Confess? Yes, on account of my endless foolish mistakes, for which I suffered more than those affected by my actionss. I don’t wish to go into details, feel no need for public catharsis. I shall only say that these things couldn’t be helped. I’ve written a lot about my childhood and published it too, but those were only the happy parts.
What I want to share here is a conviction that sex is of no value without true love. The world’s conversations have got in the groove of discussing relationships and sex as if their problems can be remedied by expert advice and comparing notes. I don’t mean this site, I’ve only just joined.
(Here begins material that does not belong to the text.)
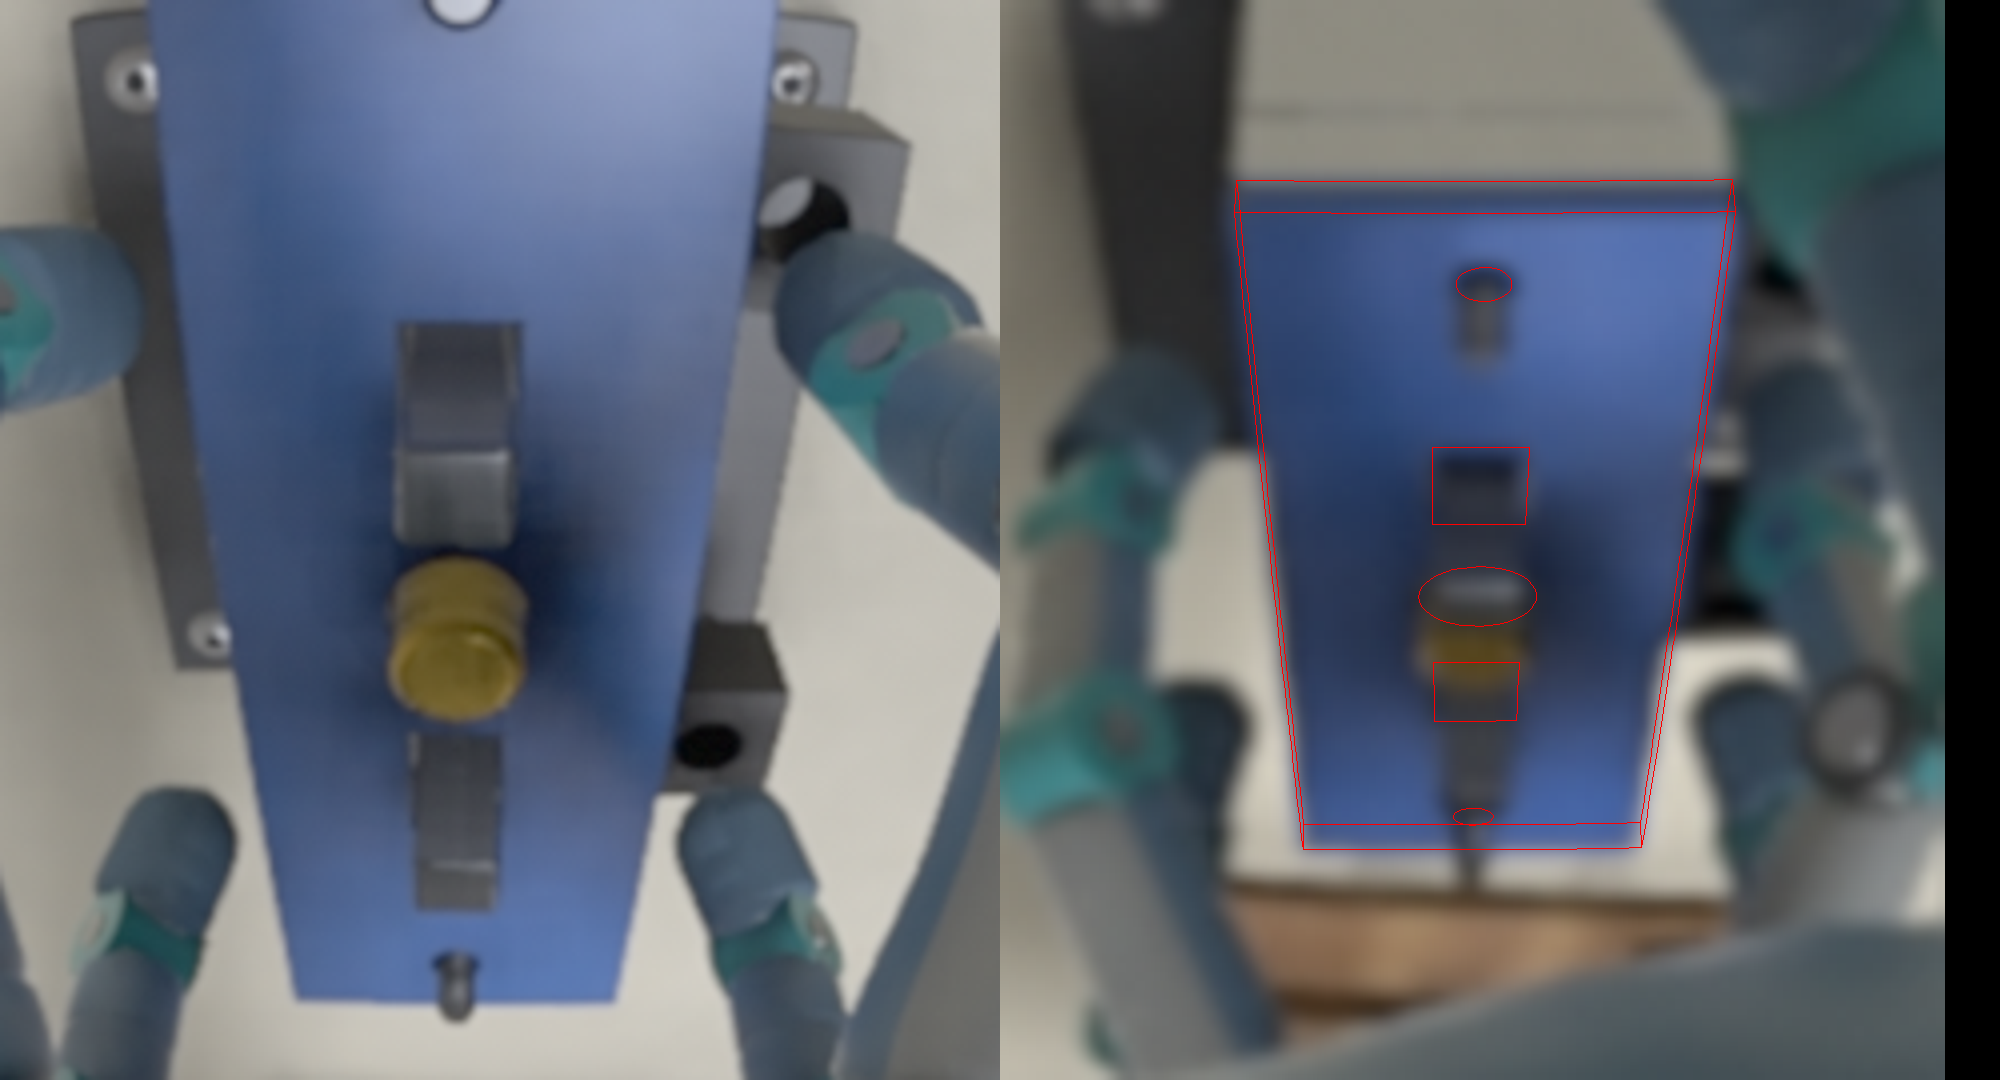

I’m proposing, by way of a discussion topic, that true love can be clearly defined. What do you think?
I've attached a manifesto from the seventeenth century, which suggests that it's unaffected by the depredations of time, unconditional. My wife and I are not far from "the edge of doom", as Shakespeare puts it, but sexual desire, however physically & spiritually expressed, remains constant if not greater. Especially now that the duties of work & offspring no longer get in the way.
And how is true love found, in the first place? Luck, a deep longing in the heart, dating sites? Dunno. (For us it was all three.)